Lo hicimos de forma alternada y posteriormente Hurtado y yo cotejamos las respectivas selecciones. El procedimiento no resultó malo: nuestras respectivas muestras coincidieron en 60 por ciento, pero esa exposición ya no se concretó debido a que fue precisamente entonces cuando empezó a presentar problemas graves de salud. Inicialmente se le diagnosticó diabetes, una diabetes severa que no se ocupó de cuidar. Fue después que se surgió el mal pulmonar, que resultó ser cáncer y que se lo llevó (afortunadamente) en corto tiempo. Hasta donde sé, no dejó de fumar.

Hurtado, egresado de La Esmeralda -donde, por cierto, conoció a Irma Palacios- hizo gala de una personalidad conflictiva y a la vez interesante. Algunos lo ayudamos a paliar el dolor que le produjo la muerte de su madre (a quien literalmente adoraba), cuya silla de ruedas permaneció por años a su vista.
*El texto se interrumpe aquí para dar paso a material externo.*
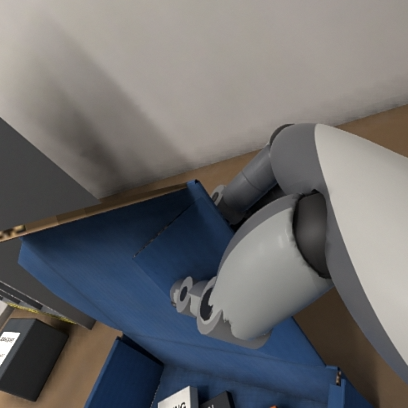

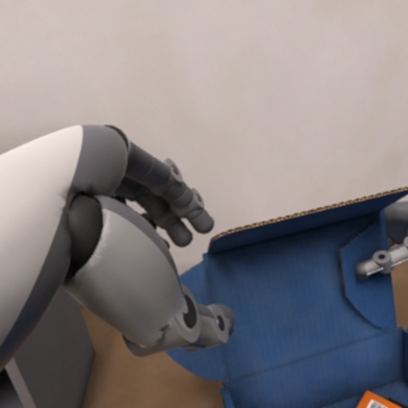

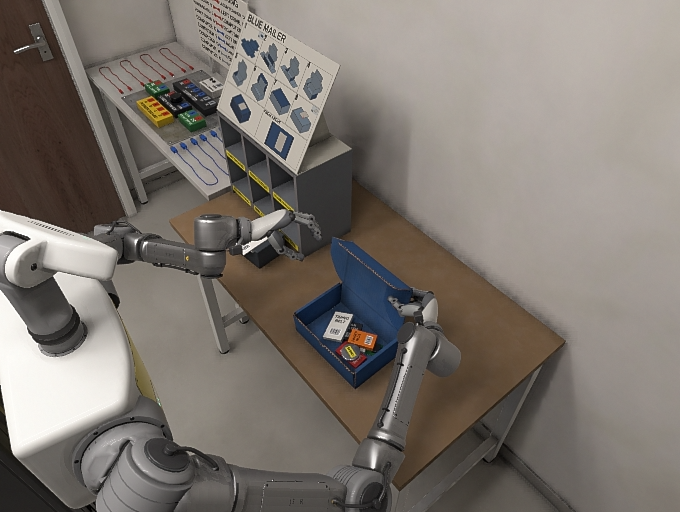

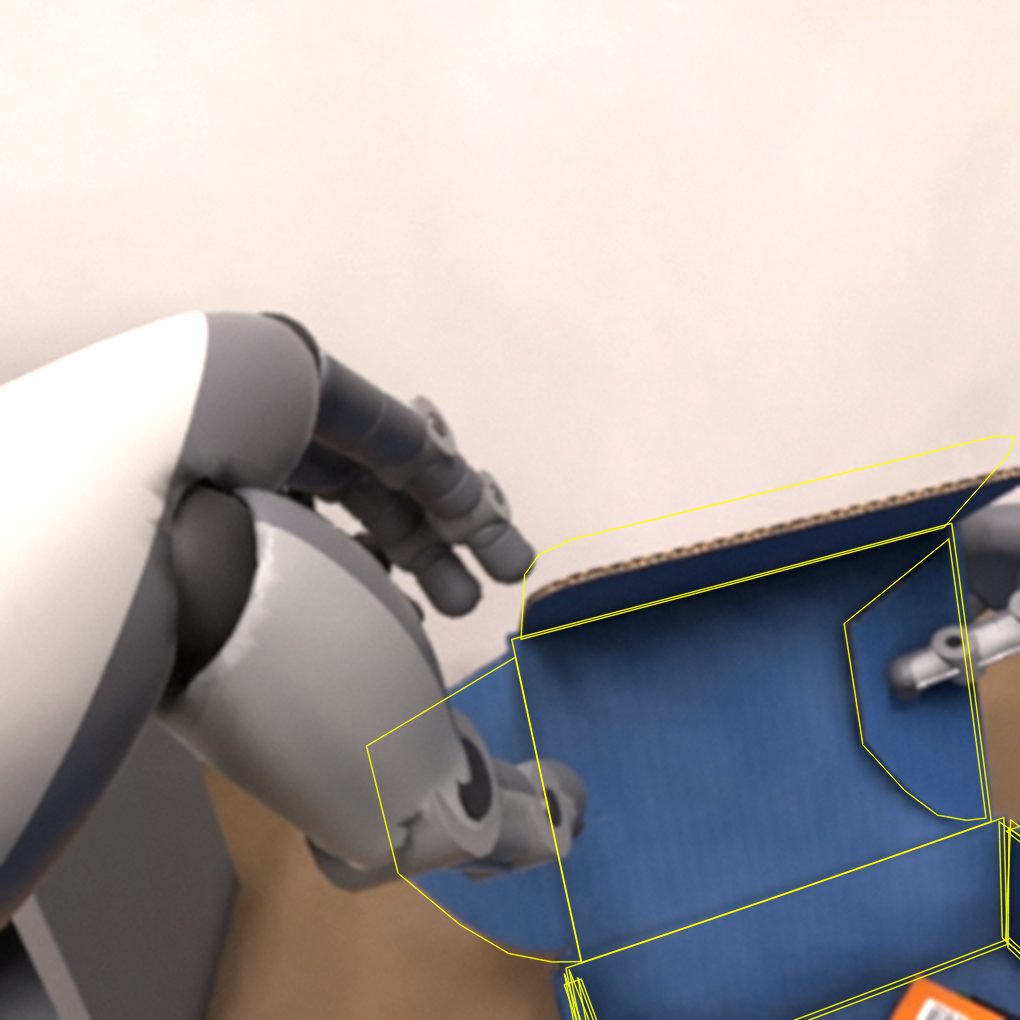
Tal era el afecto fetichista y radicalmente edípico que le prodigó.

No lo negaba, era lo suficientemente inteligente para conocer sus propios intríngulis. Acudió a tratamiento sicoanalítico y tuvo la mala suerte de que su doctor muriera repentinamente, algo que le produjo gran perplejidad y sentimientos graves de inseguridad.
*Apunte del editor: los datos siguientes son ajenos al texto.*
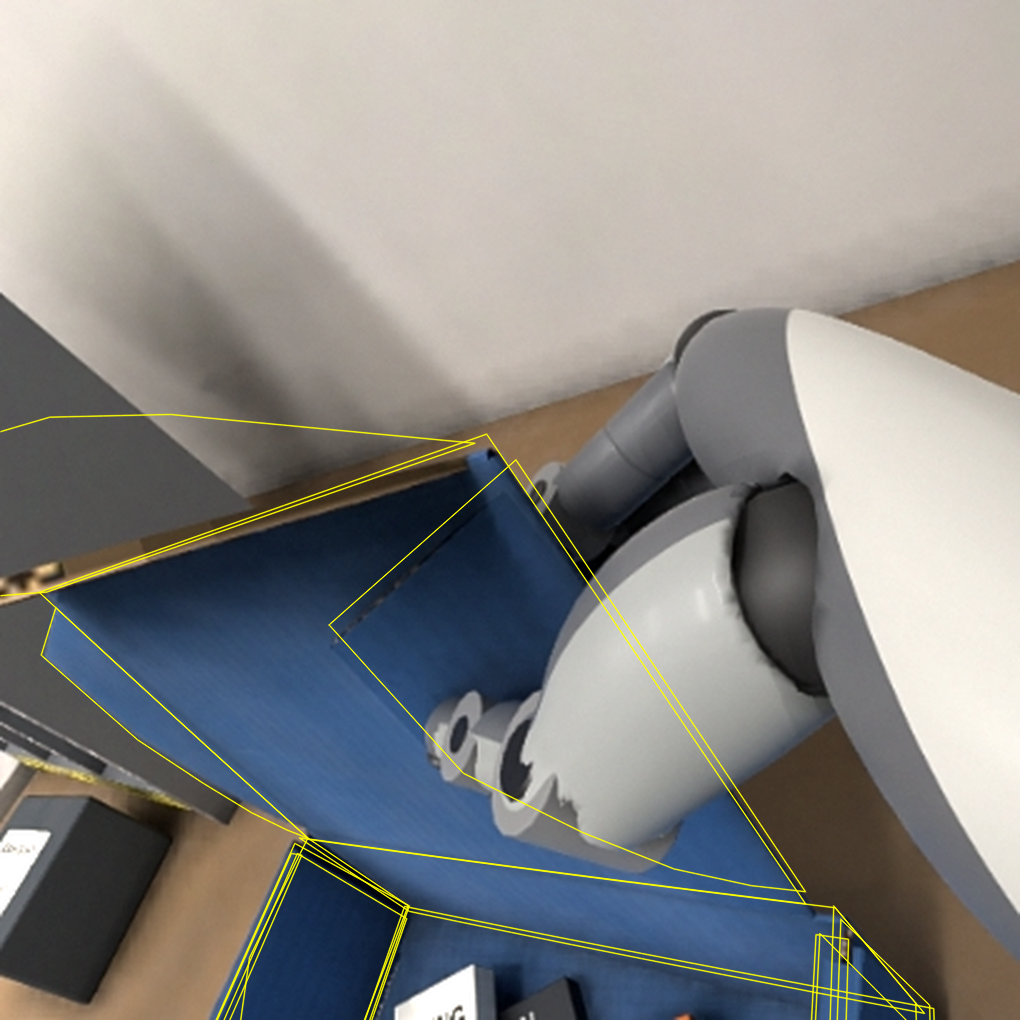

Por consejo de algunos acudió después a tratamiento sicoterapéutico con una mujer especialista.

Desde mi punto de vista su mejor época de pintor corresponde a la segunda mitad de la década de los 70 y primera de los 80. Sus obras al óleo de pequeño formato pueden ser maravillosas, no así las de formato amplio, aunque las había de muy buen nivel. Como grabador en diversas técnicas no decayó nunca, cosa que llegó a aceptar incluso Francisco Toledo.
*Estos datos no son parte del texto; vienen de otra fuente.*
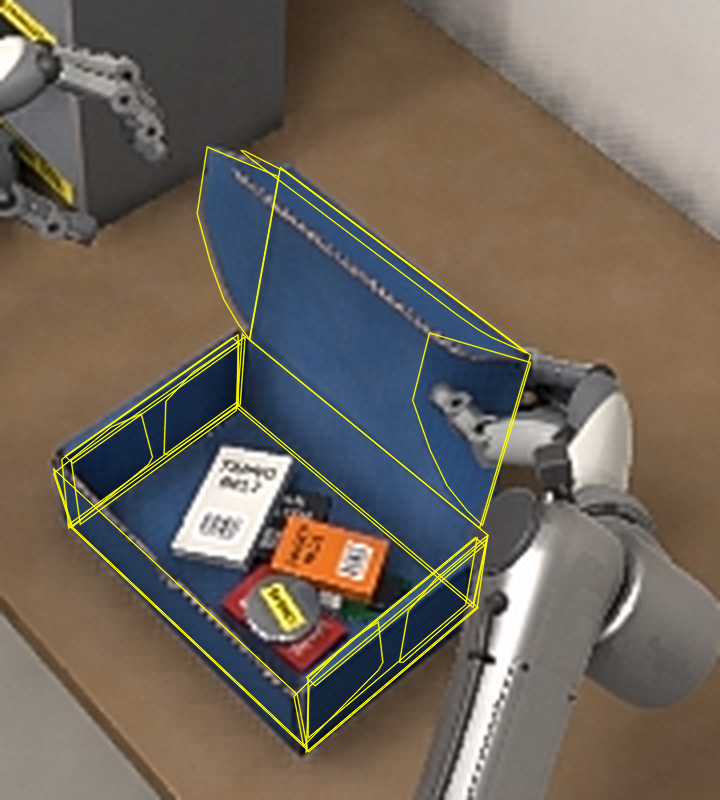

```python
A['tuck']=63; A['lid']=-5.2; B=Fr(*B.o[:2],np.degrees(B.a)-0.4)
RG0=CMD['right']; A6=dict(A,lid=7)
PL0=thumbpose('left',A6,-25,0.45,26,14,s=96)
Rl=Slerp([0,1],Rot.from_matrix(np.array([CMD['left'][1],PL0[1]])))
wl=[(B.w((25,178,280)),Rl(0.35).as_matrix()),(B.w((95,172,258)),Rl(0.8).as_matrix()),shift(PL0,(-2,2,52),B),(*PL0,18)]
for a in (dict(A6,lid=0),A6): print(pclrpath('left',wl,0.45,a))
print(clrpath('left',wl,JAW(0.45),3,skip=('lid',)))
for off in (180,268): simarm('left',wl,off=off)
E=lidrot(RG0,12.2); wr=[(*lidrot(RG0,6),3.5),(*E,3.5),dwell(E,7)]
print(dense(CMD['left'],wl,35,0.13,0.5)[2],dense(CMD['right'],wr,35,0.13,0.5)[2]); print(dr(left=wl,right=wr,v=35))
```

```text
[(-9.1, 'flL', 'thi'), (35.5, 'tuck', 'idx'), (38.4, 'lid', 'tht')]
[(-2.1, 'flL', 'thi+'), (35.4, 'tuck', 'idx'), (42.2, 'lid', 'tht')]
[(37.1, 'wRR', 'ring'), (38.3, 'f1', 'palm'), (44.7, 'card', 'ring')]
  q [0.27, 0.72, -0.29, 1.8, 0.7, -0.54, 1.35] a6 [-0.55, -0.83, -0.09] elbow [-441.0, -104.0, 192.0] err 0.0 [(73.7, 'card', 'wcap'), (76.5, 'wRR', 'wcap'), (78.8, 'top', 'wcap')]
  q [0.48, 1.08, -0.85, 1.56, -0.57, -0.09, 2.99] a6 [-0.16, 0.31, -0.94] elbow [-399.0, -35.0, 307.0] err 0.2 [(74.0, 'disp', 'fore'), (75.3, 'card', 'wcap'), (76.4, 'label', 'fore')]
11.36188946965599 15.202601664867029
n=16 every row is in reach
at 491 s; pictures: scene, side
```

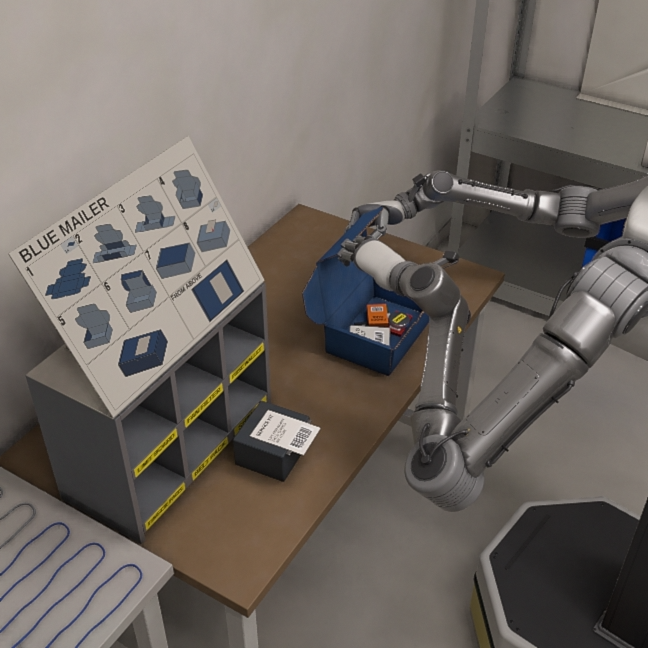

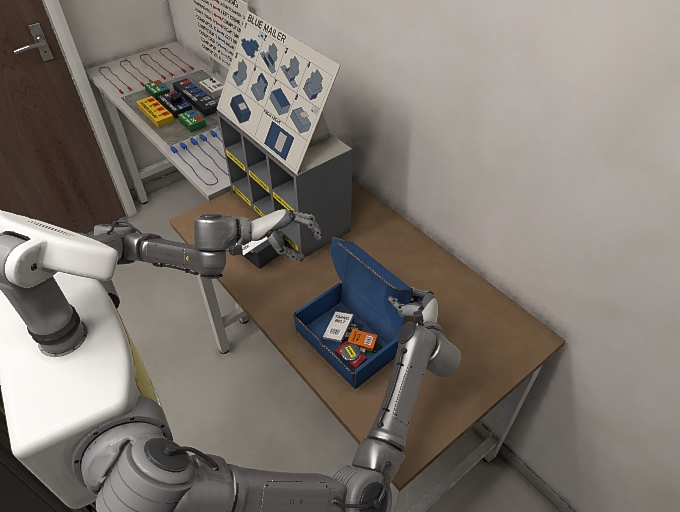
Existió la moción de presentar una pequeña retrospectiva de su gráfica en el IAGO, que no se llevó a cabo debido, entre otras razones, a que Hurtado era bastante terco y resultaba difícil reunir la colección de manos de varios particulares, a quienes se rehusó a molestar. A veces no editaba, sino que hacía sólo pruebas de autor sin llegar al tiraje.

Tuvo cuatro hermanos y sobrevivió a dos de ellos. Le dolió la muerte de su hermana más querida, que falleció también de cáncer. De muy joven, me dicen sus amigos, "era extremadamente bonito", y en una ocasión se presentó a cierta inauguración personificando al actor principal de la película Naranja mecánica (de Stanley Kubrik), con quien guardaba parecido.

Es decir, se maquilló a conciencia un ojo, incrustando pestañas postizas y dejó el otro tal cual. Era buen lector y su conversación se encontraba salpicada de anécdotas. Admiraba a Rufino Tamayo con dedicación absoluta y en cierto momento acusó influencia suya.

Que descanse en paz quien tuvo en vida una trayectoria azarosa que le impidió ese reconocimiento que tanto buscó. A sus familiares, amigos cercanos y conocidos, especialmente a su sobrino, un sentido pésame.